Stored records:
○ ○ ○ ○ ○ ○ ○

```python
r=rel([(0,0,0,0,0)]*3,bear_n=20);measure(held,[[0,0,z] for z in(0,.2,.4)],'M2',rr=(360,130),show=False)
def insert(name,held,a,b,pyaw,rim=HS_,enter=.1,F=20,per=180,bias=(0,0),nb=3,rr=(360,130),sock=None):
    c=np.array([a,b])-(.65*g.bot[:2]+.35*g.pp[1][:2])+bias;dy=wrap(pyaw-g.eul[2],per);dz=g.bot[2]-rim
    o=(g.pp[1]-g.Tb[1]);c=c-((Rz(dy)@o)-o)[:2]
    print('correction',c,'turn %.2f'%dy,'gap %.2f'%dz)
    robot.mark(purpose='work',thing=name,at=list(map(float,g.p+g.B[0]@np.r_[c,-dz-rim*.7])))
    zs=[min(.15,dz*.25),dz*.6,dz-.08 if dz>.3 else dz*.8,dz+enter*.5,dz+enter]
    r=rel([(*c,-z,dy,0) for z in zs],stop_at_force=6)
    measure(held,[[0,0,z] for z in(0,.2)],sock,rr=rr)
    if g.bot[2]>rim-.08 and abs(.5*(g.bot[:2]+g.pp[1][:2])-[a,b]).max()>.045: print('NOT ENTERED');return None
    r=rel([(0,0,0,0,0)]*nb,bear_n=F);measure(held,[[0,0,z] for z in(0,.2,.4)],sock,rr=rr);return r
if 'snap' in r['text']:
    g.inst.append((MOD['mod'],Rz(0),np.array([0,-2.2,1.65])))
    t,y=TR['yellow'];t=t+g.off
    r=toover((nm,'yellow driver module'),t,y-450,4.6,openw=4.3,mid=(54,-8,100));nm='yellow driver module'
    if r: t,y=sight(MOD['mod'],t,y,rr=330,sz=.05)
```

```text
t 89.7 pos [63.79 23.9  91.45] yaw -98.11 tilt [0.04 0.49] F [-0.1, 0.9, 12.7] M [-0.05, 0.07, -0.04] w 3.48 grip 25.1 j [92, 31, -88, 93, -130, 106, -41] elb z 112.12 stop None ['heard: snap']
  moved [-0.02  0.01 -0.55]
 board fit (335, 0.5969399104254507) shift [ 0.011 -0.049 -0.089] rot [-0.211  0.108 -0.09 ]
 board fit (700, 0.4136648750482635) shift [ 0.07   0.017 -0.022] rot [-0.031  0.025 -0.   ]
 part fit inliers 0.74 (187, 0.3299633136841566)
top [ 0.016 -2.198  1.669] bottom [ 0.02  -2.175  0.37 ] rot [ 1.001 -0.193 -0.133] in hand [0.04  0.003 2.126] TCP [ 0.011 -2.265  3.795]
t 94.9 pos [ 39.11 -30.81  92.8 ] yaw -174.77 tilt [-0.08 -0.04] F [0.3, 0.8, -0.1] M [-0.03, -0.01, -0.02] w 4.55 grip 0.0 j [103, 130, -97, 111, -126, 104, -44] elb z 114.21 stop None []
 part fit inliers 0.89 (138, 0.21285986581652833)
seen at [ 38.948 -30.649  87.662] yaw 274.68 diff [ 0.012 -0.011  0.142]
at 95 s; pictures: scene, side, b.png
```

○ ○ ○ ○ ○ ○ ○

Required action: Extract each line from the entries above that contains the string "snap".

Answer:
if 'snap' in r['text']:
t 89.7 pos [63.79 23.9  91.45] yaw -98.11 tilt [0.04 0.49] F [-0.1, 0.9, 12.7] M [-0.05, 0.07, -0.04] w 3.48 grip 25.1 j [92, 31, -88, 93, -130, 106, -41] elb z 112.12 stop None ['heard: snap']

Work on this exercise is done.